The company: XenoPort
The drug: Horizant
The disease: Restless leg syndrome
Sales: $1.6 million in Q3
When GlaxoSmithKline ($GSK) signed on to partner with XenoPort ($XNPT) on its experimental therapy for restless leg syndrome, the pharma giant offered up $75 million upfront and more than a half billion dollars in milestones. But regulators held up the approval process for three years, until they were satisfied that the tumors seen in animal studies wouldn't pose a risk to humans. And last spring, when the FDA approval came through, the biotech company was happy to leave the marketing effort to GSK, which said it was gearing up 500 reps to sell the treatment.
And then it all went to hell.
XenoPort's partnership with GlaxoSmithKline on Horizant was in trouble almost from the start of the commercialization effort.
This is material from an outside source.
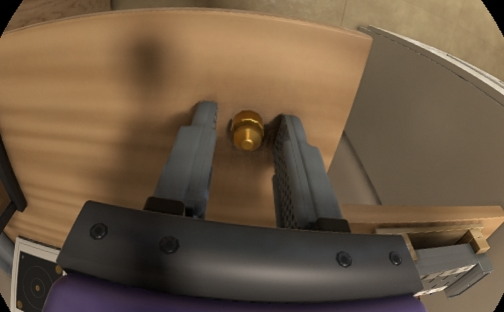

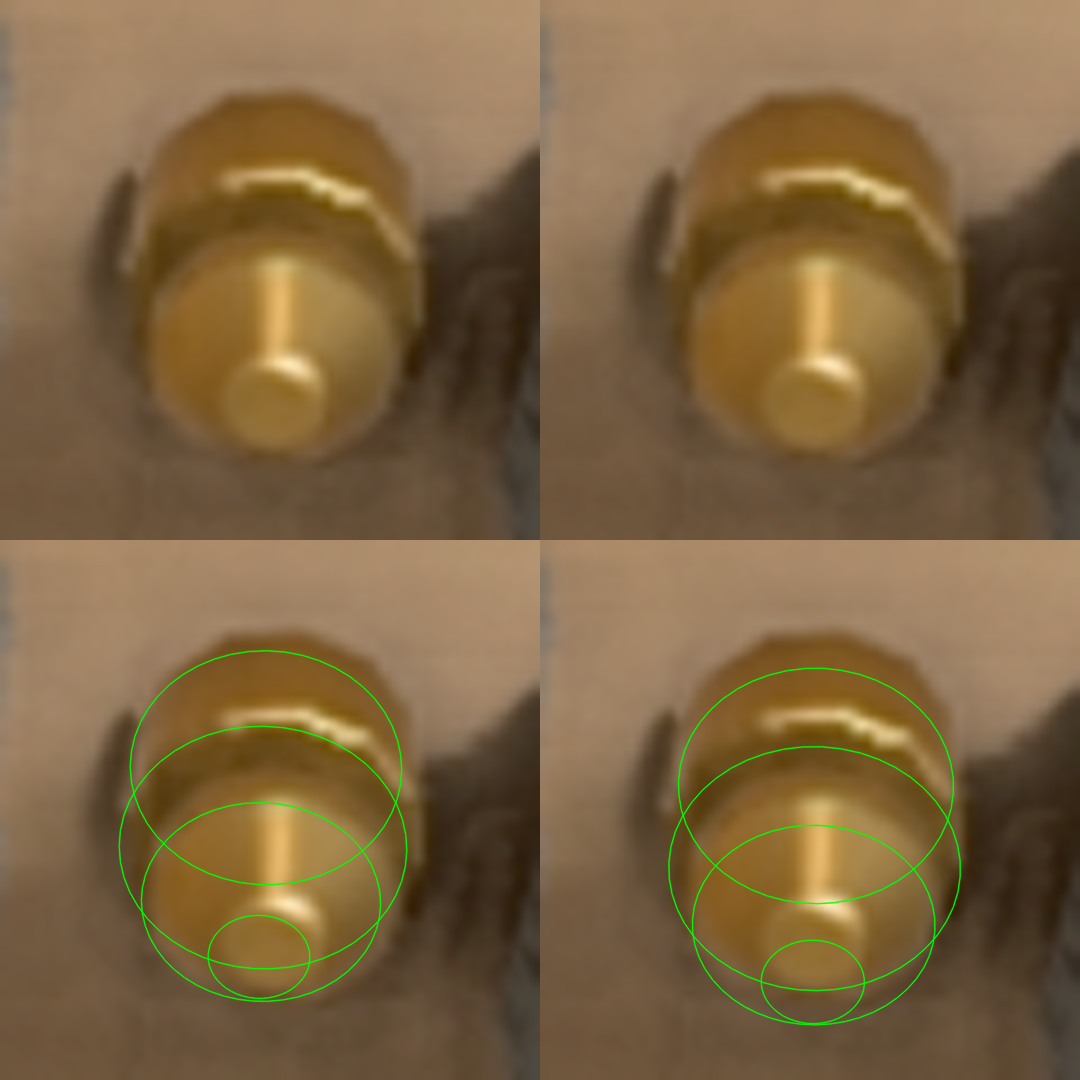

A paltry $1.3 million in initial sales for the first quarter on the market triggered accusations of a breach of contract. And then GSK quickly punched back with a counterclaim.
After that, the two companies expended more effort in the legal wrangle than on marketing efforts. And just days ago they agreed to go their separate ways, with GSK signing off on a deal to buy XenoPort shares in exchange for the right to wash its hands of the relationship and the therapy. And in place of making big revenue off of sales, GSK took a $165 million write-off.